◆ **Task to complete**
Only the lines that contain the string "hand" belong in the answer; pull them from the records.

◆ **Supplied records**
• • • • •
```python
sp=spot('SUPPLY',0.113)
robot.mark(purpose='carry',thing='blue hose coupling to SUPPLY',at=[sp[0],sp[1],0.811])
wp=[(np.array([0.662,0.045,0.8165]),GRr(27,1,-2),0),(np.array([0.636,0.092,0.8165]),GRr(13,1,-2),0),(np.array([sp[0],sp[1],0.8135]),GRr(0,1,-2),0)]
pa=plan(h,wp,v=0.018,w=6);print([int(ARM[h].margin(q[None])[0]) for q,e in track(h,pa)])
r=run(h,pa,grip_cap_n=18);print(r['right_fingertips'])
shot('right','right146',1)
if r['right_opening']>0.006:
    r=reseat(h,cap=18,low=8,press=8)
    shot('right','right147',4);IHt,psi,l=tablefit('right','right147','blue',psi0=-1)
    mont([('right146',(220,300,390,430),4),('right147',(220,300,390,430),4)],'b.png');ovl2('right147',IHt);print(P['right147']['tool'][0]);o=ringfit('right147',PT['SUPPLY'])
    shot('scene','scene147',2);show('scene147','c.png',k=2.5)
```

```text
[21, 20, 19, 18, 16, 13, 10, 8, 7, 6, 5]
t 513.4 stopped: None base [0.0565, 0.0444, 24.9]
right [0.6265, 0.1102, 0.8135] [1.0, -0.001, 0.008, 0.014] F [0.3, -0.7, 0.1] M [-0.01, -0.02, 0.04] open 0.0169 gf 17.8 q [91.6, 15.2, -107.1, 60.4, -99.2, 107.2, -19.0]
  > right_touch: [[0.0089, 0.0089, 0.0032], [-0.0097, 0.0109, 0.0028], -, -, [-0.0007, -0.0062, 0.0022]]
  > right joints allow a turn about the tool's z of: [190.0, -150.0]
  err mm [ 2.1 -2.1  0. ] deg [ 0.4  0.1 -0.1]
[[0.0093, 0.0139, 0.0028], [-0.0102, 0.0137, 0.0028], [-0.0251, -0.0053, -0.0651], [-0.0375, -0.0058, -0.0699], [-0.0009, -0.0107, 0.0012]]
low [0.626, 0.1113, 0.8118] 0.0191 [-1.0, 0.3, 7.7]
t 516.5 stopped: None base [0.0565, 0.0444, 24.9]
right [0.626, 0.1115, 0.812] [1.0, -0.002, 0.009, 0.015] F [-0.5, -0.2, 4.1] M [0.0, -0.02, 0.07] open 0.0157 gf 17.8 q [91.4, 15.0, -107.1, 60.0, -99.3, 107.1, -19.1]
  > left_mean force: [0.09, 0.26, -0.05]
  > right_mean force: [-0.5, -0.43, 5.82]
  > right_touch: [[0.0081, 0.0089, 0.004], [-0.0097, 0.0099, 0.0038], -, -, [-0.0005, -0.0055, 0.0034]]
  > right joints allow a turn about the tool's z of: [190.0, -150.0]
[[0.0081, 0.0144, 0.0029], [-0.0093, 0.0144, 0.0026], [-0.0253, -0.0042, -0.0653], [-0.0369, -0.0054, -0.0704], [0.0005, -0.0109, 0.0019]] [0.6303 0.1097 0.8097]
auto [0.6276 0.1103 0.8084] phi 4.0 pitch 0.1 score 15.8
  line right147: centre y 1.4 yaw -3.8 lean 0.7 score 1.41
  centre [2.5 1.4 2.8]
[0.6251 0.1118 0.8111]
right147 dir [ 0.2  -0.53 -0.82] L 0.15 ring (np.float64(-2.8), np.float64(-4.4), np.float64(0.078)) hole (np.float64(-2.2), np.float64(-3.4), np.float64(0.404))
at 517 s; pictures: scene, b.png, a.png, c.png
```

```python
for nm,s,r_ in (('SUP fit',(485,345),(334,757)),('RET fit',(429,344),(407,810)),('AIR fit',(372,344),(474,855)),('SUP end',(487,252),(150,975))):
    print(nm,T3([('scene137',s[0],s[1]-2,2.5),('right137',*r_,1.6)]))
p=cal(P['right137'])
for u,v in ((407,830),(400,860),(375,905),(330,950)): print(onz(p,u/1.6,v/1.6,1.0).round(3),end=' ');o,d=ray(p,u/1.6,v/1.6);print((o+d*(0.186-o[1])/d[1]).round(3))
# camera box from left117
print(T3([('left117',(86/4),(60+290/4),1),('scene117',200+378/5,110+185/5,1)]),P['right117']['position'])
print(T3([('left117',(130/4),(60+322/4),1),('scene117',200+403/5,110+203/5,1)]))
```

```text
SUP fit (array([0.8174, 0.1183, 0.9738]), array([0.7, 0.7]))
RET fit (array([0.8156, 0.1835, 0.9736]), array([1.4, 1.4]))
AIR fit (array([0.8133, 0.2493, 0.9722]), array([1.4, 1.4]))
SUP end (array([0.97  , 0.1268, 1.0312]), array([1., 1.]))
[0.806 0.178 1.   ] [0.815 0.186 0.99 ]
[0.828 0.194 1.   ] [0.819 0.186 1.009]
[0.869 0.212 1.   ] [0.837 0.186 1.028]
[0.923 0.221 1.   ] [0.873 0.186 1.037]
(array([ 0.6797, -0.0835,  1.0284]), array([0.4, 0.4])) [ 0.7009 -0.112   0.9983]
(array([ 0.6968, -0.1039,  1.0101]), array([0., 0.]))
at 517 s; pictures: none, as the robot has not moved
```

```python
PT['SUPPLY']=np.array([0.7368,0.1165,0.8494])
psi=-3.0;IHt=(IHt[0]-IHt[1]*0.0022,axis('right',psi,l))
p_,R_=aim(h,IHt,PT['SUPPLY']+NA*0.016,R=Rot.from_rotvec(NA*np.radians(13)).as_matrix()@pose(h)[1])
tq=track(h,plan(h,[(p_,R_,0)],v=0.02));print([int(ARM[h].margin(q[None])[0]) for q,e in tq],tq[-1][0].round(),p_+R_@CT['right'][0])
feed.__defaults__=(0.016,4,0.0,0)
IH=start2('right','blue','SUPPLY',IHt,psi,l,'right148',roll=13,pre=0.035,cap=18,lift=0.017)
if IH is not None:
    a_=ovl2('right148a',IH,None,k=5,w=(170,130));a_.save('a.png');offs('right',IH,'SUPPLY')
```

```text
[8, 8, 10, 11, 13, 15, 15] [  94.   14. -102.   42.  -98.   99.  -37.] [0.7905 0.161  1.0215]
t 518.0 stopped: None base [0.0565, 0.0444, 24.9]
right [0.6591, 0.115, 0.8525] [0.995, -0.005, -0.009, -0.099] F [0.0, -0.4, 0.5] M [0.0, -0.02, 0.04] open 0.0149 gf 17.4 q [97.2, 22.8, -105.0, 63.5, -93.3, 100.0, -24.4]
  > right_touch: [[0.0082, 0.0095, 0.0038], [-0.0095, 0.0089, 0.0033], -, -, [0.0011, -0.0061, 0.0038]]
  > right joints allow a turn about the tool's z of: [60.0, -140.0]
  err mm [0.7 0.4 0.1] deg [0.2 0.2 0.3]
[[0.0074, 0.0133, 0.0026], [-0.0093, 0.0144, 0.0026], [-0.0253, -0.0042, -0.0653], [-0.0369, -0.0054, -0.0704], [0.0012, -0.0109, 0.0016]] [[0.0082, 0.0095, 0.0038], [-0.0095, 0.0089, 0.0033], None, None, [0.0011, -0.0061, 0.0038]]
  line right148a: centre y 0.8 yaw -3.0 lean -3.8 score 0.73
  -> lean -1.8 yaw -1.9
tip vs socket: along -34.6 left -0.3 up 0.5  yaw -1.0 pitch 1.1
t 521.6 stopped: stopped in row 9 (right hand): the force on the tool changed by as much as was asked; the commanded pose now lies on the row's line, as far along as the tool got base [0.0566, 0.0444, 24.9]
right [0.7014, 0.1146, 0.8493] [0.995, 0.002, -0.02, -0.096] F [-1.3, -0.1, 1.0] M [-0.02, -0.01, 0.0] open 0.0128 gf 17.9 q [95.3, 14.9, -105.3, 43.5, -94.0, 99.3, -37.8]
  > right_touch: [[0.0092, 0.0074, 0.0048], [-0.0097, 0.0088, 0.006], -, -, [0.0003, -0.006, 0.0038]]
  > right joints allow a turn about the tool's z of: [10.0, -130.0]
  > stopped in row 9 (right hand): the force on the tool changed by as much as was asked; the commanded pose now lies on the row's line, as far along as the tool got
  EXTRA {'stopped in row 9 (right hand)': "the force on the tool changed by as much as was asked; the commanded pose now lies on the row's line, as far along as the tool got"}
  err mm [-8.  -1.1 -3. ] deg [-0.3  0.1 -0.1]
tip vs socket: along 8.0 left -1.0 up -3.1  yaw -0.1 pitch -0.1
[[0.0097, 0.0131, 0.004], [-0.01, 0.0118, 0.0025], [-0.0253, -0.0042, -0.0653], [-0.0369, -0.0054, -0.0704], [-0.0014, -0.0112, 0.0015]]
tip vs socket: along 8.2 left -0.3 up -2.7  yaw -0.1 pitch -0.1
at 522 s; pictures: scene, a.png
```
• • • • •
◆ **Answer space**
t 521.6 stopped: stopped in row 9 (right hand): the force on the tool changed by as much as was asked; the commanded pose now lies on the row's line, as far along as the tool got base [0.0566, 0.0444, 24.9]
  > stopped in row 9 (right hand): the force on the tool changed by as much as was asked; the commanded pose now lies on the row's line, as far along as the tool got
  EXTRA {'stopped in row 9 (right hand)': "the force on the tool changed by as much as was asked; the commanded pose now lies on the row's line, as far along as the tool got"}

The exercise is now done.